LOS ANGELES - Recent economic weakness has not reduced either the volume or credit quality of redevelopment tax increment bond issuance, Standard & Poor's Corp. said this week.

In fact, "the pace of tax increment bond issuance nationwide appears to have increased over the past five years," the rating agency says in a Nov. 22 CreditWeek Municipal special report.

Standard & Poor's cautions that recent legislative changes, rather than economic trends, may currently pose the greatest uncertainty for credit quality of such financings.

The number of uninsured tax increment bonds rated by Standard & Poor's has grown to 124 in 11 states from 66 in three states only five years ago.

Furthermore, "most states have enacted legislation authorizing the issuance of tax increment bonds, and increasing numbers of states are issuing them," the agency says.

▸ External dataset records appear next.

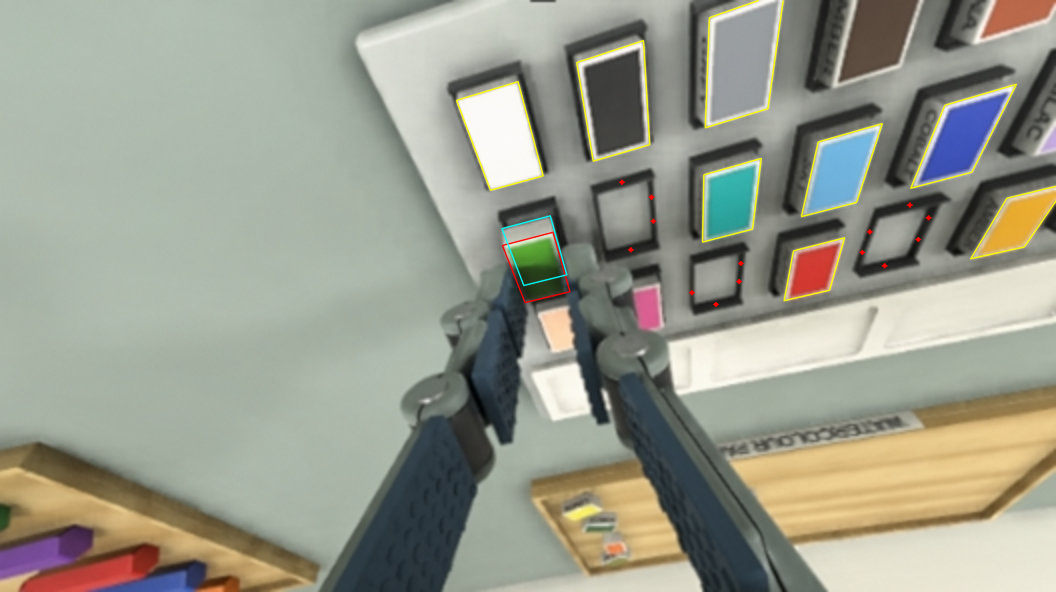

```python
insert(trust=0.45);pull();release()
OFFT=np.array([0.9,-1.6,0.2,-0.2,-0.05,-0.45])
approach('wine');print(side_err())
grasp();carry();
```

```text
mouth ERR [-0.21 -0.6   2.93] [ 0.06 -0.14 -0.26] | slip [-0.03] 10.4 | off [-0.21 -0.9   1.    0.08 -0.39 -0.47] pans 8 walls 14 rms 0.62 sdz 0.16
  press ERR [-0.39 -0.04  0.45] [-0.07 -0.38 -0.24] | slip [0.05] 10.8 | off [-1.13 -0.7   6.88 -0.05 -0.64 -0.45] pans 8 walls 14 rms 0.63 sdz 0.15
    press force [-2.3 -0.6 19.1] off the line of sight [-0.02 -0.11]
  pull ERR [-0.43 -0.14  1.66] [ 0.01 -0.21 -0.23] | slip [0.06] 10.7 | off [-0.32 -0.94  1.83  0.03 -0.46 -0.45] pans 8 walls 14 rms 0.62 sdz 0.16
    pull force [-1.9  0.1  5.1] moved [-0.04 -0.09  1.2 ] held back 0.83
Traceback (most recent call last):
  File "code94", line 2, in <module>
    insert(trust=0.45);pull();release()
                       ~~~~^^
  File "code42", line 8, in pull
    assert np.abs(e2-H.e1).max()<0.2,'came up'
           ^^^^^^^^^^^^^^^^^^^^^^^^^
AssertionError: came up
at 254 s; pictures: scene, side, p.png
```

Such bonds, also known as tax allocation debt, are secured by property tax revenues generated by redevelopment efforts. The activity generally involves efforts to spark urban renewal in blighted areas.

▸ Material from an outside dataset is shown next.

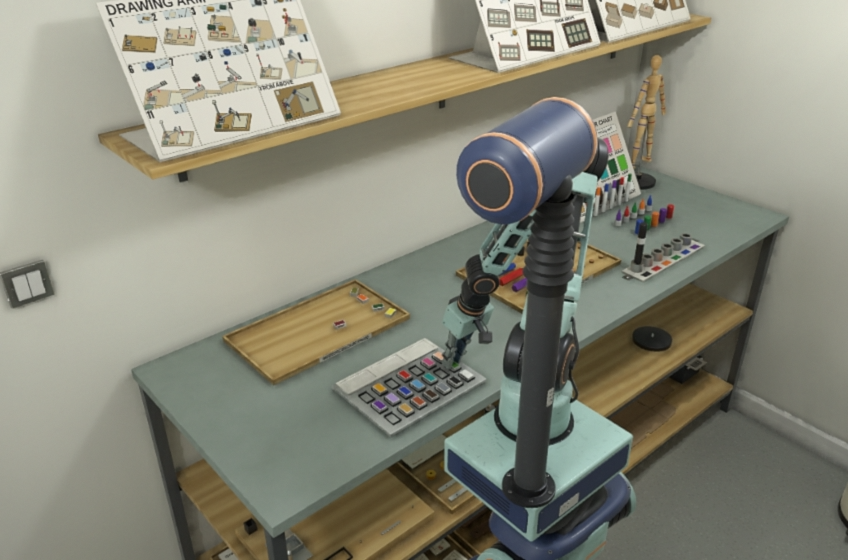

Despite economic downturns in Some areas, most tax increment districts rated by Standard & Poor's have largely been unaffected because they "contain enough incremental taxable value to comfortably cover debt service," the report says.

"Unforeseen legislative changes, however, pose the greater problem for tax increment credit quality," the rating agency says.

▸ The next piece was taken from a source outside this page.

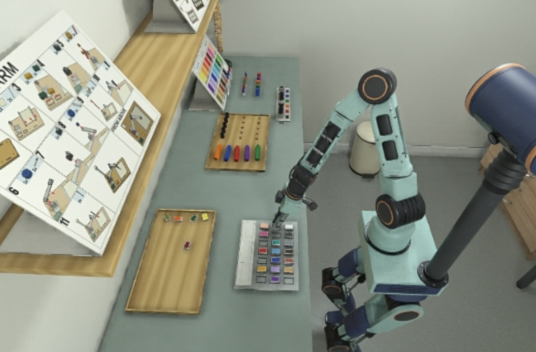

Tax reform efforts in states such as Oregon and Michigan "have proved problematic for some tax increment districts," notes Standard & Poor's, which recently placed two local Michigan authorities on CreditWatch with negative implications because of the fallout from school finance reform in that state.

In Oregon, meanwhile, the Measure 5 tax-cutting initiative affects tax increment bonds because they must live within lower tax limits, based on state court decisions.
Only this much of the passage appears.